Intracellular dNTPs drawn upon for DNA replication and repair arise chiefly via the tightly regulated pathway of ribonucleotide reduction by RNR, although cells are capable of dN salvage as well. Previous work has shown that radiation-mediated DNA damage induces a rise in intracellular dCTP levels (12, 20). Identification of the pathway(s) stimulated by radiation could provide important clues to the mechanism of control of DNA damage responses mediated by proteins involved in dNTP generation by de novo paths or regeneration by salvage paths. To explore this, CaSki and C33-a cervical cancer cells were incubated for 6 h after irradiation (6 Gy) or sham irradiation in deoxynucleoside-free (0 μM) or supplemented (0.05, 0.5, 5 μM) medium with or without 3-AP (5 μM) with dCTP pools measured at the end of 6 h (Fig. 4). After radiation-induced DNA damage, cervical cancer cells exhibited an increase in dCTP concentration, consistent with prior work (12, 20). Levels of dCTP rose after irradiation in cells cultured in deoxynucleoside-free medium compared to irradiated cells in standard medium. One possible interpretation of this is that activation of the de novo RNR pathway is stronger when salvage substrates are absent (Fig. 4A, B). Under these same medium conditions, levels of dCTP fell after 3-AP alone or radiation plus 3-AP treatment, consistent with (1) a low contribution of salvage to regenerate consumed dNTPs when RNR is inactivated by 3-AP and (2) a predominance of RNR ribonucleotide reduction after radiation-mediated DNA damage (Fig. 4A, B). Addition of 10-fold (0.50 μM) and 100-fold (5.00 μM) deoxynucleoside medium suppressed dCTP levels in irradiated cells compared to their corresponding cells in standard medium (P < 0.01 in irradiated treated cells; Fig. 4A, B), perhaps suggestive of feedback allosteric inhibition of RNR by surplus dATP due to excess salvage of deoxyadenosines. When RNR is inactivated by 3-AP, deoxynucleoside supplementation provides increased dCTP levels through enhanced salvage pathway substrate whether a radiation-mediated demand for dNTPs is present or not (Fig. 4A, B). Together, treated cervical cancer cells demonstrated a complementary means of deoxynucleoside triphosphate supply through salvage deoxynucleoside pathways when the RNR de novo ribonucleotide reduction pathway is blocked.

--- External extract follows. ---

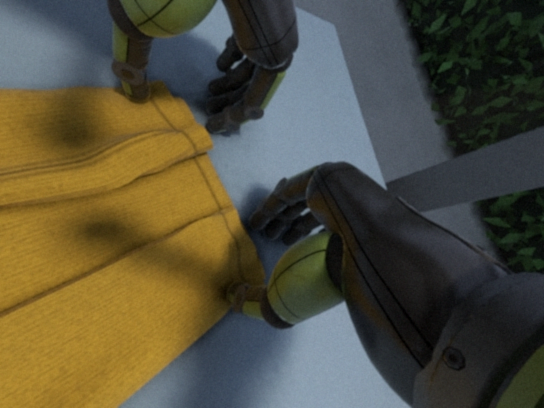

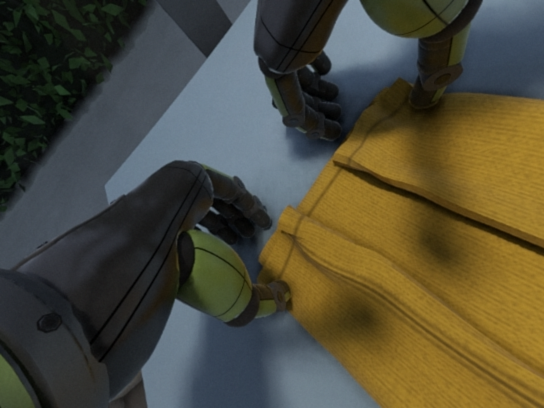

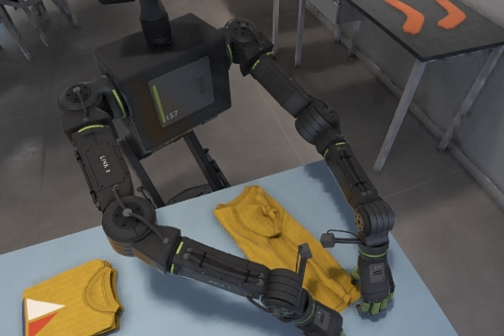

FIG. 4 — dCTP concentration relative to dN concentration after 0 or 6 Gy irradiation combined with 0 or 5 μM 3-AP in CaSki (panel A) or C33-a (panel B) cells. Radiation-mediated DNA damage increased the dCTP concentration through elevation of ribonucleotide reductase activity. Supplementing the medium with deoxynucleosides, particularly deoxyadenosine, which becomes dATP, suppressed this response through allosteric inhibition of ribonucleotide reductase. When ribonucleotide reductase is blocked by 3-AP, an increase in deoxynucleoside salvage occurs. This is most pronounced when radiation-mediated DNA damage occurs.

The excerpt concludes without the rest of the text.